Dr. David Sterling Brown—a Shakespeare and critical race studies scholar—is Associate Professor of English at Trinity College (Connecticut). And he is the author of Shakespeare's White Others (Cambridge University press, 2023). Learn more at: www.DavidSterlingBrown.com

He was a 2022-2023 Sacred Heart University Shakespeare Scholar in Residence. His antiracist research, which centers on pedagogy and on how racial ideologies circulate in and beyond the early modern period, is published or forthcoming in numerous peer-reviewed and public venues such as Shakespeare Bulletin, Literature Compass, Radical Teacher, Shakespeare Studies, Hamlet: The State of Play, White People in Shakespeare, Public Books and Los Angeles Review of Books. His forthcoming book projects, both under contract with Cambridge University Press, examine how whiteness operates in Shakespearean drama. Through his Mellon/ACLS Scholars and Society Fellowship, Dr. Brown had a 2021-2022 residency with The Racial Imaginary Institute, founded by Claudia Rankine; he is also the dramaturg for Keith Hamilton Cobb's Untitled Othello Project. A member of Phi Beta Kappa and an engaged academic citizen, Brown sits on the editorial boards of Shakespeare Bulletin and Shakespeare Survey; and he is an executive board member of the Race Before Race conference series and a member of the American Shakespeare Center Board of Trustees.

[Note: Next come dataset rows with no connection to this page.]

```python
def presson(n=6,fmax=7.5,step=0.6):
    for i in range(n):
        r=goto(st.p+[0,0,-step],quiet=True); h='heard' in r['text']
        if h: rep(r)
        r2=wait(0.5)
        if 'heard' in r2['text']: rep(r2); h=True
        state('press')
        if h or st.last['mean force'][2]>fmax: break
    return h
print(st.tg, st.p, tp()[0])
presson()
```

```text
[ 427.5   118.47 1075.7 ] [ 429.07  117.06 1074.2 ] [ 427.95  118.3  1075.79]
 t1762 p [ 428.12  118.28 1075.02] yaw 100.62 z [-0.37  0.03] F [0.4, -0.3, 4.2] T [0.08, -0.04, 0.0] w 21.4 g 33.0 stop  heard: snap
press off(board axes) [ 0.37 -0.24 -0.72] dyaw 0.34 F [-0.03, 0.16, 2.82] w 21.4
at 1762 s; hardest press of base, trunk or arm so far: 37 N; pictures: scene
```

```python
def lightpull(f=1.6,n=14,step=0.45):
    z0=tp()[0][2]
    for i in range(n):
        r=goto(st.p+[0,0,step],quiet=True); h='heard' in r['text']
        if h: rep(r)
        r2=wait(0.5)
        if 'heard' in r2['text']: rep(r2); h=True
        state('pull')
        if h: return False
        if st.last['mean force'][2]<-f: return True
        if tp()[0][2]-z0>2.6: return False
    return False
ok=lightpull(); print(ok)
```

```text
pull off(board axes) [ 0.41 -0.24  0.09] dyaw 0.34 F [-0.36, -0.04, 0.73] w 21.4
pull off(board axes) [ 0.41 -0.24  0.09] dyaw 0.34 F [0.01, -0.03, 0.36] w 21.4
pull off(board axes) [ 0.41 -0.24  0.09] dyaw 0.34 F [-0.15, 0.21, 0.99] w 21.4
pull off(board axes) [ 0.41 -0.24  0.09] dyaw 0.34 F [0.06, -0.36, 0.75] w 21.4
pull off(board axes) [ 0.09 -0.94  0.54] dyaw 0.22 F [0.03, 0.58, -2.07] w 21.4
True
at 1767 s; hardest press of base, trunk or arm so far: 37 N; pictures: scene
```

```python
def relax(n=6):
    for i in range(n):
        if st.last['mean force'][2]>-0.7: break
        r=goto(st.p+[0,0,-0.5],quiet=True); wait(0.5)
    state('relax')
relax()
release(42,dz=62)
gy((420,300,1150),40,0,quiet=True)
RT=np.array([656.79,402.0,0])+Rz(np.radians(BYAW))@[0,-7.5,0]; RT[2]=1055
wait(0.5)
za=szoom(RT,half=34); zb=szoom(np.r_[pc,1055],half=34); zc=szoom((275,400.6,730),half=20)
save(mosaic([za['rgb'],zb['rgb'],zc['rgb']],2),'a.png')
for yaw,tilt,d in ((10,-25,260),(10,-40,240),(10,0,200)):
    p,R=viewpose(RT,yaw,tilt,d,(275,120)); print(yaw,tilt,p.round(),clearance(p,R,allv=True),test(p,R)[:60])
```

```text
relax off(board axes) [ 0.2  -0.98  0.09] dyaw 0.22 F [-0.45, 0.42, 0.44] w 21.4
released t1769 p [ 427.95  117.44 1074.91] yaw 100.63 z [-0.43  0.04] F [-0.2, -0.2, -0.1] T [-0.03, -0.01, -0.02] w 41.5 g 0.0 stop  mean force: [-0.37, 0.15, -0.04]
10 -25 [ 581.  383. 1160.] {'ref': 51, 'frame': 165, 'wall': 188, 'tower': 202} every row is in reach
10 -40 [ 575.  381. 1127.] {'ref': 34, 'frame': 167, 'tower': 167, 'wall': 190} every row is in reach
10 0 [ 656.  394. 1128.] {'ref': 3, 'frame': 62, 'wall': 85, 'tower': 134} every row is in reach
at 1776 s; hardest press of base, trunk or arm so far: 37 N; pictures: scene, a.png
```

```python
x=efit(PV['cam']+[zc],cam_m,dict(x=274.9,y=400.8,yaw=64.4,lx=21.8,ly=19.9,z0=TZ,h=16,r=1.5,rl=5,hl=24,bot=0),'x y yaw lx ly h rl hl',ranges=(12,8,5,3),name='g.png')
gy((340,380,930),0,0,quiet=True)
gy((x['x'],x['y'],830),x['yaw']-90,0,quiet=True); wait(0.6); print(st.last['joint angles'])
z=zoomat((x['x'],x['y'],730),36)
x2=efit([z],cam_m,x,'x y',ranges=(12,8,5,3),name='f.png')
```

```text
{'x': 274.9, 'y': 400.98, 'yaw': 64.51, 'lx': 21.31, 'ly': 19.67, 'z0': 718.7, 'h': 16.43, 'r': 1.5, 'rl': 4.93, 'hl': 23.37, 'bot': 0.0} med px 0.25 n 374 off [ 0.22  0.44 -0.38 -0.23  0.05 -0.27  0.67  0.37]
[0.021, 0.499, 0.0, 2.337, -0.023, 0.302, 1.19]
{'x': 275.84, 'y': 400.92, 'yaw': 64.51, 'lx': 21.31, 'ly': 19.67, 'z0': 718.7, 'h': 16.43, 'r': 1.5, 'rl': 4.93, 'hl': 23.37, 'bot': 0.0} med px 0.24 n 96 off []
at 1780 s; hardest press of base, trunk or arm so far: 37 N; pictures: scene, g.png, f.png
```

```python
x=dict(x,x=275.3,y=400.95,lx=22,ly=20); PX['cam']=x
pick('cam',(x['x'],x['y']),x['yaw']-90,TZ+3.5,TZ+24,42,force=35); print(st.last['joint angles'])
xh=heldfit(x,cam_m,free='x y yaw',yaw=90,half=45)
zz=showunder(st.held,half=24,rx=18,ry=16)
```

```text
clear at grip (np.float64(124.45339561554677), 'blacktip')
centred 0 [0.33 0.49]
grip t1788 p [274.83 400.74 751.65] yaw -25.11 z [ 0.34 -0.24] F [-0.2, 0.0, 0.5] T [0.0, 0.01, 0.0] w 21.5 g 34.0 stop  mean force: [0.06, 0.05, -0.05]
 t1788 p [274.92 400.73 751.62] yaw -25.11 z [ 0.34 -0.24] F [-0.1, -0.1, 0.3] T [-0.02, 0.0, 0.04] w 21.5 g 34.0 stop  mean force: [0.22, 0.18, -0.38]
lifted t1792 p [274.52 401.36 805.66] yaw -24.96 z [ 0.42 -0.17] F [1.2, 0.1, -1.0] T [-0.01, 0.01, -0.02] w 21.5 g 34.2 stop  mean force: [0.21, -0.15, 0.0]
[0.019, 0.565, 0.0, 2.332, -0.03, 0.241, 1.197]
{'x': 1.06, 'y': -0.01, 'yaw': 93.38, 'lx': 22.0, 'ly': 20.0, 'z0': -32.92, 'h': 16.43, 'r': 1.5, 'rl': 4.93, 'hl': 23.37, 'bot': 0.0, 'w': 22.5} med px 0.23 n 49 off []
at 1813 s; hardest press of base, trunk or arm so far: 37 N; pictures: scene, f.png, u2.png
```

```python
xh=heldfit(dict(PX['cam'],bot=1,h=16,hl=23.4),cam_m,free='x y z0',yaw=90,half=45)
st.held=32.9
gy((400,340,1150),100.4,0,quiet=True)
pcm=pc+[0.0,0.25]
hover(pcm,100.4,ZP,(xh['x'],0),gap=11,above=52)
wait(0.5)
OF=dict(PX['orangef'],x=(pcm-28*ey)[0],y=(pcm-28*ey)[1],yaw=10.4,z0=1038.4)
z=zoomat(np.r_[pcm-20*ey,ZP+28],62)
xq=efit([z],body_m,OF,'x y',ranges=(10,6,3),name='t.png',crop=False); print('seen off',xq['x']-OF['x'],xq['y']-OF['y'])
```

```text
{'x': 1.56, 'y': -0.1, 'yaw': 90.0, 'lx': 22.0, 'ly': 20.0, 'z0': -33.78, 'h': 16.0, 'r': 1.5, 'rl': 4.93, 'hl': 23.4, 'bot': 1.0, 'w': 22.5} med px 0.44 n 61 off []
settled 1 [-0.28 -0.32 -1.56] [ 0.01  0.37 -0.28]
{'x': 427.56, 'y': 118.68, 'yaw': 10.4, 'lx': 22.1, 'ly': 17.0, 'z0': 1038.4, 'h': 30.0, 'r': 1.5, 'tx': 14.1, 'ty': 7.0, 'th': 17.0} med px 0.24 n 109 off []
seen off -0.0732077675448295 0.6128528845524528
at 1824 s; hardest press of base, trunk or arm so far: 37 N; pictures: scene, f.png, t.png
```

A passionate and innovative pedagogue, Dr. Brown pushes his students to pursue the ideas that intrigue them most. He trains students to close read texts and he encourages them to take intellectual risks. By discussing critical issues such as power, class, sexuality, gender and race in the classroom, he enables his students to identify ways in which the past intrudes into and informs the present. He first experimented with this pedagogical approach while serving as Trinity's 2013 Ann Plato Predoctroal Fellow in English. During the fellowship, he developed his signature course, "(Early) Modern Literature: Crossing the Color-Line," which combines the study of English Renaissance drama and African-American literature.